So many books, so little time. I remember reading that the late, great Welsh minister, Dr. Martyn Lloyd Jones, used to enjoy his sea voyage to America if not for anything else, to enjoy uninterrupted reading. You and I may not be able to have a week-long cruise, but through the gift of vacation, many of us may taste the delight of savoring some pages for uninterrupted hours, whether pages of that vintage wonder called “paper” (my preference, though I have the other kinds) or the ubiquitous iPad or Kindle or other device. What to read? I will skip the more popular offerings (except for the first one), and go to volumes that may surprise you. I have a friend who said, “The next book I read, I want it to ‘astonish’ me.” I am not sure I any of these books will meet that lofty urge of my beloved well-read friend, but perhaps there is one low hanging summer peach among these groves that will mark a time, an encounter with a new friend. Sometimes that can be, if not astonishing, at least satisfying and interesting. I found each of them absorbing in their own way.
So here is the list. I will share them in four posts of three recommendations representing four genre, beginning with non fiction. Now, I admit that these are military focused, but the subjects offer, I think, a rather universal appeal.
Washington: A Life by Rob Chernow (The Penguin Press HC, 2010)—I have rarely enjoyed a book like this one. This is now the magisterial work on the father of our country.

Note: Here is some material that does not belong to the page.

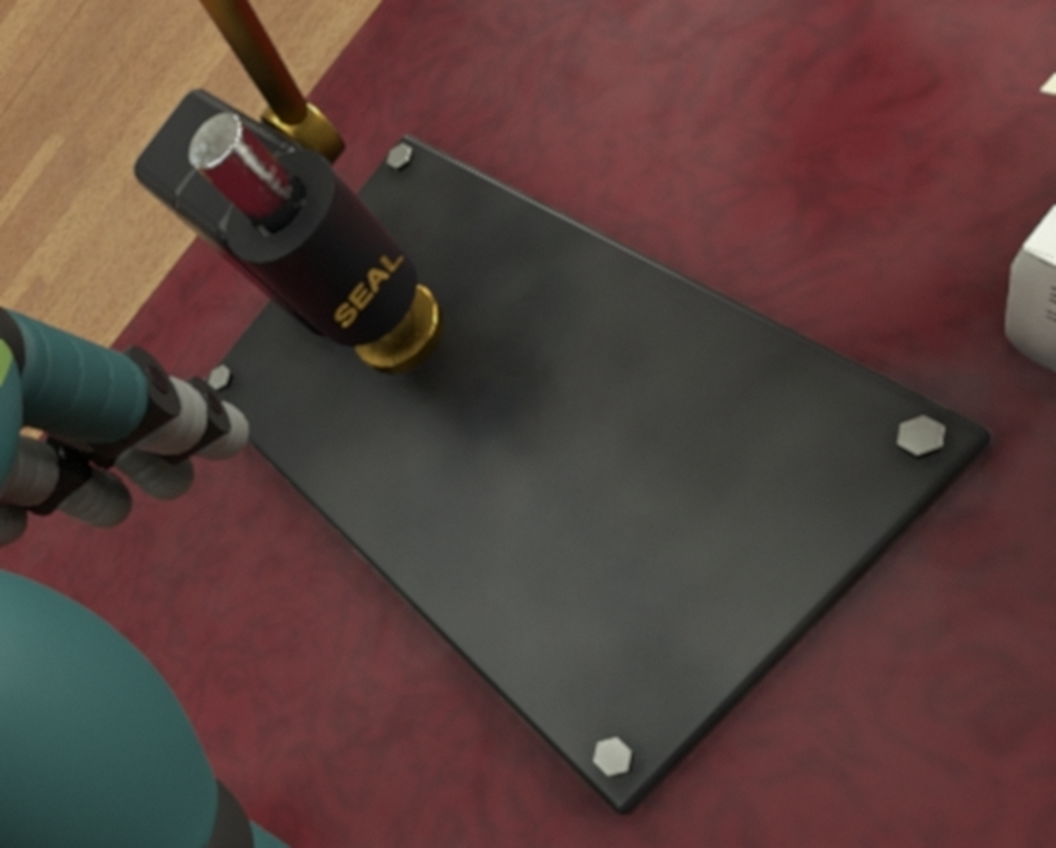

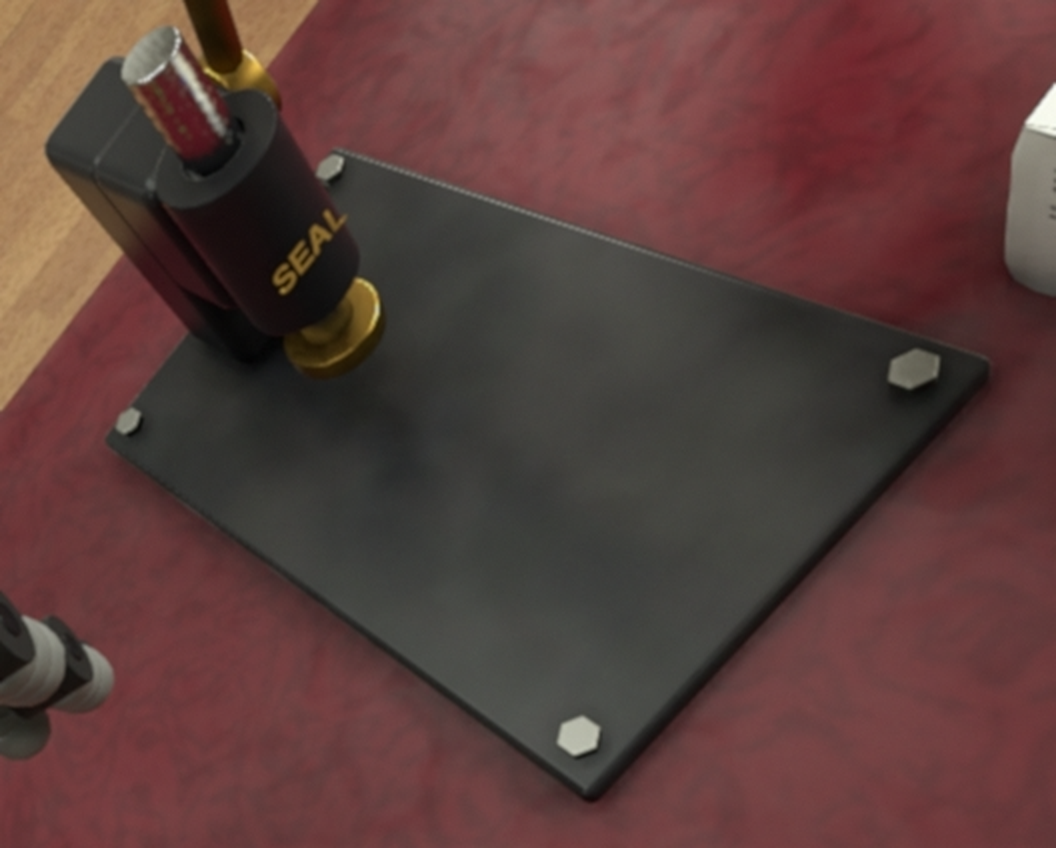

Chernow, however, goes beyond creating a definitive non-fiction work, he writes with satisfying prose, and his own personal insights and reflections into the Stoical yet emotional, childless yet father to many, solitary yet public Cincinnatus; truly the Father of the United States of America.

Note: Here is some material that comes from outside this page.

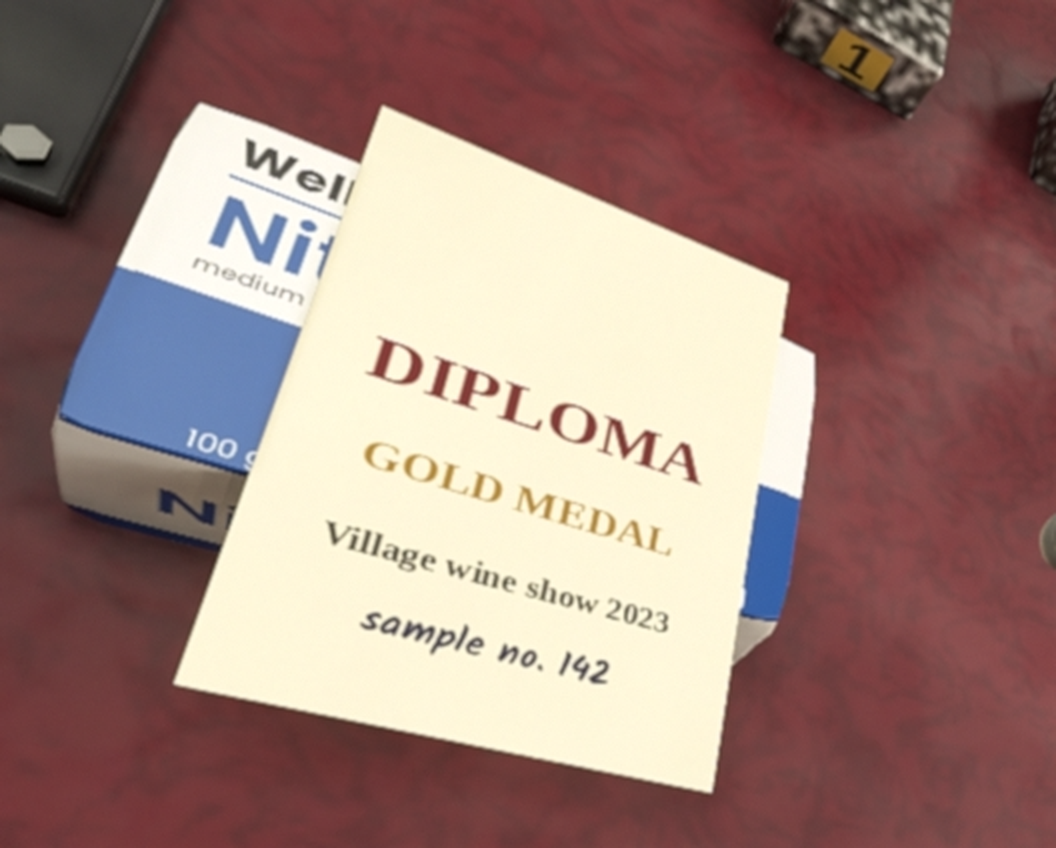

Crusade in Europe: A Personal Account of World War II by Dwight D. Eisenhower (Garden City Books, 1951 edition)—With the many works on WWII one can easily overlook the tremendous works that appeared immediately after the great conflict. None, with the exception of Churchill, surpasses this work for bringing us into the inside conflicts, strategies, personalities, terror, courage and fear that creates the regrettable drama of war. Eisenhower wrote this book without a ghost-writer and, indeed, the personality of the Allied Supreme Commander comes through naturally and even unforgettably. The book, like the Midwesterner from Abilene, Kansas who penned it, is marked by orderliness, clarity, reserve where reserve is the better part of wisdom, and directness when nothing less than directness is needed. I found him forgiving of the native eccentricities of, say, General Montgomery, or General Patton. His response to criticism of why he did not cross the Elba and beat the Russians into Berlin, a common question that has birthed dissertations, is convincing and reasonable. I commend this book without hesitation. There are some good deals out there for first editions too. It is a modern memoir classic.
Jimmy Stewart: Bomber Pilot by Starr Smith (Zenith Press, 2006)—I could not put this book down. Alright, then, let me give my full disclosure: I am a huge Jimmy Stewart (1908-1997) fan. His photograph hangs in our home. Yes, it is that iconoclastic. OK. Granted. But the story of the all-American boy from Stewart’s Hardware in Indiana, Pennsylvania, who enlisted in the US Army as a private and departed a colonel and war hero is one of the great stories of this great land. If you are like me, as you read you will hear the unmistakable cadence of James Stewart’s unforgettable manner of speech coming through as he steers his B-24 out of the East Anglia fog, across the Channel, through the frightening blasts of German flak; or, squirming during of a chewing-out by a General for buzzing an air control tower for fun. You will read about the man who has been called the greatest actor of the Golden Era of Hollywood leading his men, and giving his men, his God and his Country (and our allies) his all. The book is written by an intelligence office who served with Stewart in the Eighth Air Force, 1943-44, in England. The story that continues after the war, though his return to Hollywood, marriage to his wife, the Vietnam years and the loss of his step son in that war all the way through to Gloria’s death. The book concludes as Stewart enters his twilight years at his home and at length passes from this world. This book is a moving tribute to a true American hero. As I read this book I thought about the remark that Irene Dunne made after reading Marlene Dietrich’s memoirs. She said something to the effect that she would never need to write her memoirs because she only had one husband, one house, one child, she didn’t drink, she was a devout Christian, and she never had lovers. This, too, is the story of not only a great actor who fought gallantly and honorably in the Second World War, it is really an American story about a small town, Scottish-Presbyterian boy from Western Pennsylvania who became larger than life on the silver screen, but whose biography is filled, not with Hollywood scandal, but integrity and devotion in the wild blue yonder. Reading and enjoying this book helps us to see that those are really the best stories after all.